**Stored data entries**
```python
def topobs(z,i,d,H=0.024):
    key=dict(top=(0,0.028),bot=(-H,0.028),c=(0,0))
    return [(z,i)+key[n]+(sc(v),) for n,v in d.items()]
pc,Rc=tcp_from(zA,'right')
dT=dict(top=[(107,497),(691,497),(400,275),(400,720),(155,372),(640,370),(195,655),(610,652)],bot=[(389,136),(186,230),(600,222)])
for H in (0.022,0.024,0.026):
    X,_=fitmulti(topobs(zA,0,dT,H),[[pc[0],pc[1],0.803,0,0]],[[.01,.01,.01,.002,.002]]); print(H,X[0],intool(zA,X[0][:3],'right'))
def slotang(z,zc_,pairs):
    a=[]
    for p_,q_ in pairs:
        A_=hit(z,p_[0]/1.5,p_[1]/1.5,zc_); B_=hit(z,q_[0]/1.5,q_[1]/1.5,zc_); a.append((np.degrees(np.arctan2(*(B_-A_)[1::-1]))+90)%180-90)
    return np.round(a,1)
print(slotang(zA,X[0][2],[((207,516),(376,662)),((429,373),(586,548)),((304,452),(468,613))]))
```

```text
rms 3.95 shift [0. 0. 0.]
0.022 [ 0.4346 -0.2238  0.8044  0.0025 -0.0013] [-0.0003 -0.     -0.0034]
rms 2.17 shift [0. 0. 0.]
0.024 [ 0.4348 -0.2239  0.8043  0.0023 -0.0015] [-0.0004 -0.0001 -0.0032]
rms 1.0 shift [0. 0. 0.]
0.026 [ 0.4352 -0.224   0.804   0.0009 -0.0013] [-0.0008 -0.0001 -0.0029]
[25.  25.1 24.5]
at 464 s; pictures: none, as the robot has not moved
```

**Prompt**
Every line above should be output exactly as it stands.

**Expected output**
```python
def topobs(z,i,d,H=0.024):
    key=dict(top=(0,0.028),bot=(-H,0.028),c=(0,0))
    return [(z,i)+key[n]+(sc(v),) for n,v in d.items()]
pc,Rc=tcp_from(zA,'right')
dT=dict(top=[(107,497),(691,497),(400,275),(400,720),(155,372),(640,370),(195,655),(610,652)],bot=[(389,136),(186,230),(600,222)])
for H in (0.022,0.024,0.026):
    X,_=fitmulti(topobs(zA,0,dT,H),[[pc[0],pc[1],0.803,0,0]],[[.01,.01,.01,.002,.002]]); print(H,X[0],intool(zA,X[0][:3],'right'))
def slotang(z,zc_,pairs):
    a=[]
    for p_,q_ in pairs:
        A_=hit(z,p_[0]/1.5,p_[1]/1.5,zc_); B_=hit(z,q_[0]/1.5,q_[1]/1.5,zc_); a.append((np.degrees(np.arctan2(*(B_-A_)[1::-1]))+90)%180-90)
    return np.round(a,1)
print(slotang(zA,X[0][2],[((207,516),(376,662)),((429,373),(586,548)),((304,452),(468,613))]))
```

```text
rms 3.95 shift [0. 0. 0.]
0.022 [ 0.4346 -0.2238  0.8044  0.0025 -0.0013] [-0.0003 -0.     -0.0034]
rms 2.17 shift [0. 0. 0.]
0.024 [ 0.4348 -0.2239  0.8043  0.0023 -0.0015] [-0.0004 -0.0001 -0.0032]
rms 1.0 shift [0. 0. 0.]
0.026 [ 0.4352 -0.224   0.804   0.0009 -0.0013] [-0.0008 -0.0001 -0.0029]
[25.  25.1 24.5]
at 464 s; pictures: none, as the robot has not moved
```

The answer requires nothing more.